Por Eduardo Labarca
El acto más trascendente del papado de Benedicto XVI ha sido ‒¡oh ironía!‒ su renuncia intempestiva. A las pocas horas de que la anunciara en latín con voz meliflua, comenzó la cascada de alabanzas hacia él como si ya estuviera muerto. “Era tan elegante”, se lamentó una amiga poeta.
Personaje digno de una novela filosófica o un drama shakesperiano, Benedicto XVI ha hecho lo que nadie: renunciar a la más alta posición a que podía aspirar en la vida. Su mirada y su voz suave denotan la ebullición espiritual interior, la duda mencionada por Cristián Warnken en un artículo. Sin embargo, Ratzinger es para mí no sólo el ser angélico que describe, sino a la vez un hombre diabólico, esencialmente alemán en su tortura interior, y por lo mismo me apasiona.
Desde su puesto de guardián de la doctrina le aseguró la retaguardia al papa polaco. Quizás Benedicto dudara en el insomnio de sus noches, pero de día no vacilaba en ir desmontando con eficiencia germana todos los intentos de reflexión de quienes han deseado que la Iglesia Católica avance ideológicamente con los tiempos. A esos grupos y comunidades los amenazó, los silenció y los empujó casi a la extinción: ¡buen trabajo! Encerrado en su gabinete del Vaticano, sin contacto con la palpitación de las multitudes, sumergido en sus libros y evangelios, arrodillado ante su dios, el cardenal Ratzinger salvaguardó el más oligárquico concepto de la Iglesia Católica, esa iglesia simbolizada por el Opus Dei y otros feudos conservadores entrelazados hoy con los bancos y las multinacionales.
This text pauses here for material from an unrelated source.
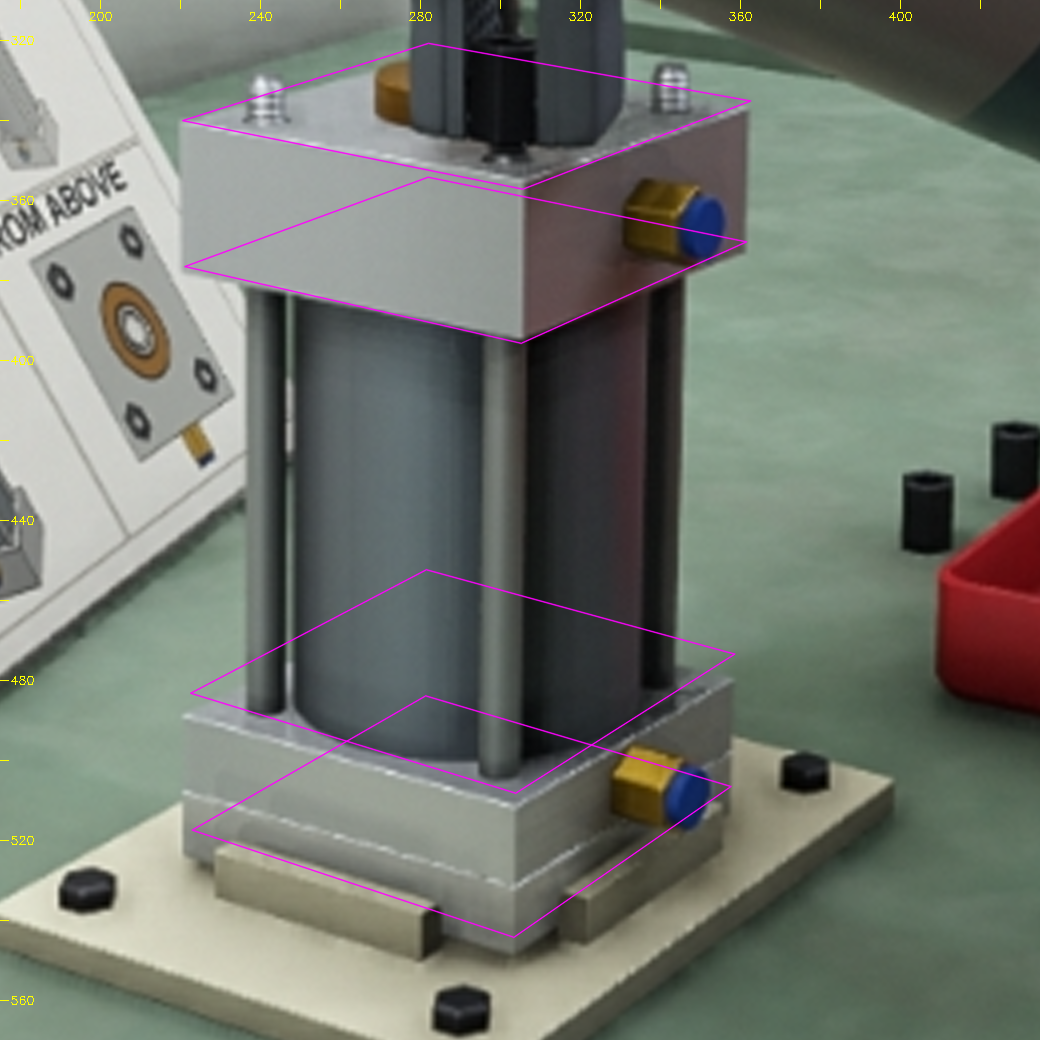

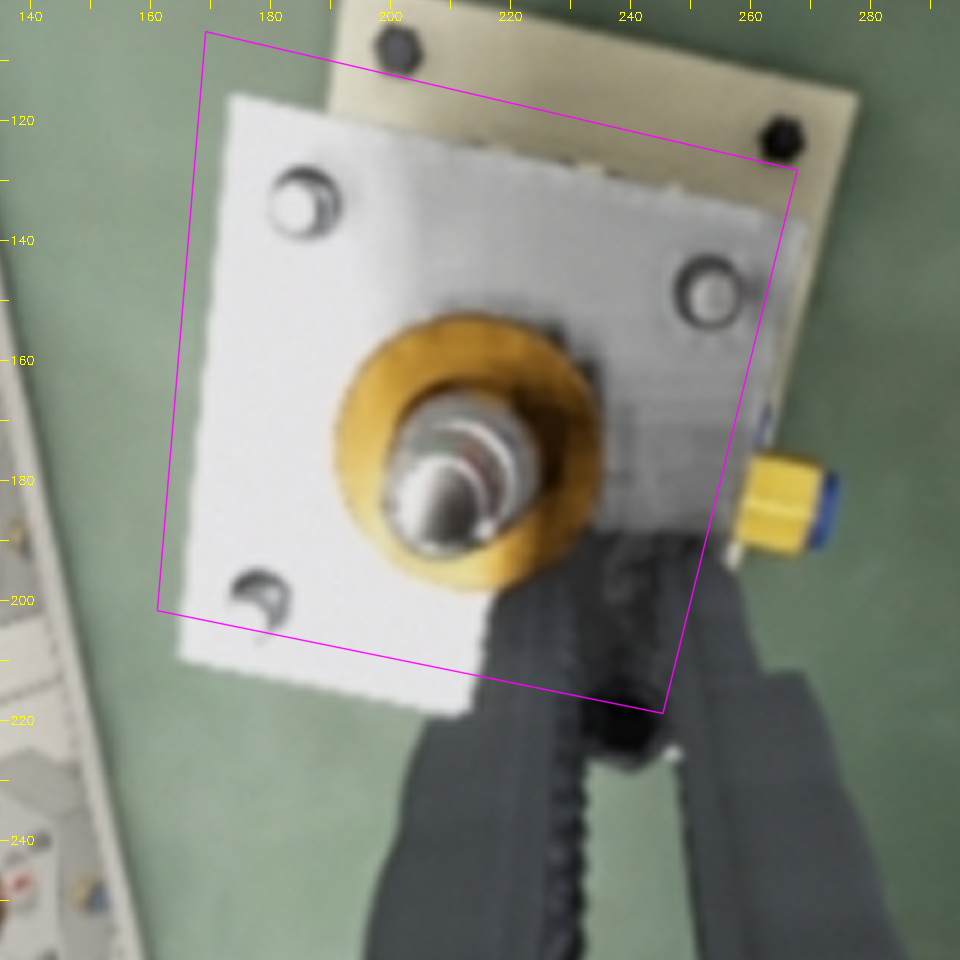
Anclado en la doctrina valórica tradicional del Vaticano en materias de familia, aborto, homosexualidad, eutanasia, sacerdocio femenino, etcétera, el papa saliente navegó con dificultad en un mundo en plena mutación y cometió el despropósito de predicar contra el condón en África, donde más de 20 millones de personas están contagiadas con el virus del sida. Se le recordará sin embargo por haber mandado a retiro a Marcial Maciel, fundador de los Legionarios de Cristo, y al párroco chileno Fernando Karadima, aunque no por razones teológicas sino sexuales, y también por haber comenzado a descorrer el espeso velo que ha protegido la pedofilia sacerdotal a lo largo de los siglos. Sin embargo, dadas la magnitud, la intensidad y la extensión planetaria de las denuncias contra los sacerdotes pedófilos, los pasos cautelosos que ha dado en torno al tema no han acrecentado su credibilidad.
Después de aniquilar los esforzados movimientos católicos que desde mediados del siglo XX se empeñaban, especialmente en América Latina, en una práctica del evangelio en el seno de la gente simple, el papa Ratzinger intentó una movida política: emitió hace tres años la encíclica Caritas in Veritate en la que recogió con audacia muchas de las aspiraciones que esas asociaciones y sacerdotes inmersos entre los pobres venían expresando frente a la inhumanidad de la globalización. Era tarde: los gobernantes no lo escucharon, los pobres no se entusiasmaron, casi nadie le creyó. Las encíclicas sociales Rerum Novarum (1891) y Quadragesimo Anno (1931) alcanzaron una repercusión enorme que dura hasta hoy; la encíclica de Benedicto tuvo menos cobertura mediática que la presentación del iPhone 4 por Steve Jobs.
Como obispo, Juan Pablo II se enfrentó al comité regional del Partido Comunista de Cracovia y, convertido en papa, plantó cara a los jerarcas de la Unión Soviética. La leyenda le atribuye a él y a su amigo Ronald Reagan el mérito por la caída de la URSS y el comunismo europeo. No hay aldea polaca que no tenga una estatua de Juan Pablo II en agradecimiento por haber devuelto lustre a la orgullosa Polonia, pisoteada por los grandes imperios y víctima de la repatija entre Hitler y Stalin. Aquí en Viena, donde escribo, a cinco minutos de mi casa existe una estatua de Juan Pablo II en la avenida Rennweg, donde se asientan dos iglesias polacas. Gracias a algún dios los chilenos nos libramos de la escultura dinosáurica que una universidad quería erigirle en Pio Nono.
¿Tendrá algún día estatuas Benedicto XVI?
Juan Pablo II dirigió el Vaticano con mano de hierro y para dejar todo bien atado nombró centenares de obispos y decenas de cardenales conservadores, apoyándose en el Opus Dei y los Legionarios de Cristo. Benedicto XVI, el intelectual, no supo dominar a la fiera vaticana y fue traicionado hasta por el secretario que le servía el desayuno y le arrimaba la silla.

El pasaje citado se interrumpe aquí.